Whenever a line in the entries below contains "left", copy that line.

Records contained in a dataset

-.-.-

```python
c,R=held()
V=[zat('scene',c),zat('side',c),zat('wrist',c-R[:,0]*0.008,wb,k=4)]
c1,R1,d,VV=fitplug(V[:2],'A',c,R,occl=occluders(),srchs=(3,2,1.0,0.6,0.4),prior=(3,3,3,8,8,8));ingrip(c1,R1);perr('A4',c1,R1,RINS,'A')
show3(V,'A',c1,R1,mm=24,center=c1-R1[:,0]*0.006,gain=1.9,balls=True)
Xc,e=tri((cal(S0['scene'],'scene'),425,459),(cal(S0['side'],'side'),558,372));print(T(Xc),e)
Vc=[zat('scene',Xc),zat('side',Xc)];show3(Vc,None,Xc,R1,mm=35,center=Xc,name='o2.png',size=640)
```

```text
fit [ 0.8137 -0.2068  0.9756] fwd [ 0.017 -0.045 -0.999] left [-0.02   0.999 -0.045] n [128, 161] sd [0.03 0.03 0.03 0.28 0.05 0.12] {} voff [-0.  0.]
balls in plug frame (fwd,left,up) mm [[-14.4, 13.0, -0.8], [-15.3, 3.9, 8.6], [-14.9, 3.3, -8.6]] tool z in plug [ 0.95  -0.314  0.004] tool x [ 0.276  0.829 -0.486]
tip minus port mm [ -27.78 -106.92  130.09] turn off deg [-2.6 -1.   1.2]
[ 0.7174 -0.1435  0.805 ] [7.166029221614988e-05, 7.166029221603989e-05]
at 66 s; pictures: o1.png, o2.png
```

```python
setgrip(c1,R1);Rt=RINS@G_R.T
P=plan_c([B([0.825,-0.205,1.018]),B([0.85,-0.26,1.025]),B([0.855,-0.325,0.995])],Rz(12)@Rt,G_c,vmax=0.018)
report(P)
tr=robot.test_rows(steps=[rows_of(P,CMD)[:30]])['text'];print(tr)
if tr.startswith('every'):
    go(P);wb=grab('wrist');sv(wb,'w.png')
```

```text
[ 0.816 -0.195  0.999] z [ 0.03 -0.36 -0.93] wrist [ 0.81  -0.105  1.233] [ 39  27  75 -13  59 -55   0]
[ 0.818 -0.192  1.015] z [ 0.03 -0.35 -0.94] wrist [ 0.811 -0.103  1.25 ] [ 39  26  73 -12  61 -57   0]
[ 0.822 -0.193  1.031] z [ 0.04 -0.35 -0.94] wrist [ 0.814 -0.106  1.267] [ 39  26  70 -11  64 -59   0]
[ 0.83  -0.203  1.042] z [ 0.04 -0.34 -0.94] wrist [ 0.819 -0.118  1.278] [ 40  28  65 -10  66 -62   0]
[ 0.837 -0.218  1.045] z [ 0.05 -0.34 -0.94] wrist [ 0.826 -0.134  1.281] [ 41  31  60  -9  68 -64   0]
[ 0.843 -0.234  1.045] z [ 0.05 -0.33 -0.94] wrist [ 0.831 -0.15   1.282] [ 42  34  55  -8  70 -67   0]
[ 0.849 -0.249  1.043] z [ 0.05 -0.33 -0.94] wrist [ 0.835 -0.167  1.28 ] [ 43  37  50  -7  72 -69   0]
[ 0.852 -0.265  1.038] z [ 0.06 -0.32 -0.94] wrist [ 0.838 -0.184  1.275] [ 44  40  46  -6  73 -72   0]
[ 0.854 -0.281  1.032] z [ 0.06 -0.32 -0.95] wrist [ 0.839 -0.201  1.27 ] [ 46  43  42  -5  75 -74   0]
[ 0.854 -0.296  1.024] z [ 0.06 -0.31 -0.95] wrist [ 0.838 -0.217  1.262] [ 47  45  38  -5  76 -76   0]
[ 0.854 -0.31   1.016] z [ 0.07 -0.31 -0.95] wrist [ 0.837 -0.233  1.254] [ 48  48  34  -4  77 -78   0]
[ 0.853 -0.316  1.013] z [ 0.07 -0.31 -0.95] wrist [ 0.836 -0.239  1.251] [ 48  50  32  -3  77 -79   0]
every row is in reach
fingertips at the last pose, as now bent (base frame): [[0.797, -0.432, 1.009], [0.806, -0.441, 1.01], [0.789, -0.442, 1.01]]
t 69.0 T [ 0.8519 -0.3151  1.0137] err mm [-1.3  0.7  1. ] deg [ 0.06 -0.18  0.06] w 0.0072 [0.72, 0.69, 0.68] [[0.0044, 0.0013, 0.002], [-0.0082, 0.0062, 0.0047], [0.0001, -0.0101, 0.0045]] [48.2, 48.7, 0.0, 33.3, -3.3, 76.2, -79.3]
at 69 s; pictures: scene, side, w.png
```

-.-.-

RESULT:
fit [ 0.8137 -0.2068  0.9756] fwd [ 0.017 -0.045 -0.999] left [-0.02   0.999 -0.045] n [128, 161] sd [0.03 0.03 0.03 0.28 0.05 0.12] {} voff [-0.  0.]
balls in plug frame (fwd,left,up) mm [[-14.4, 13.0, -0.8], [-15.3, 3.9, 8.6], [-14.9, 3.3, -8.6]] tool z in plug [ 0.95  -0.314  0.004] tool x [ 0.276  0.829 -0.486]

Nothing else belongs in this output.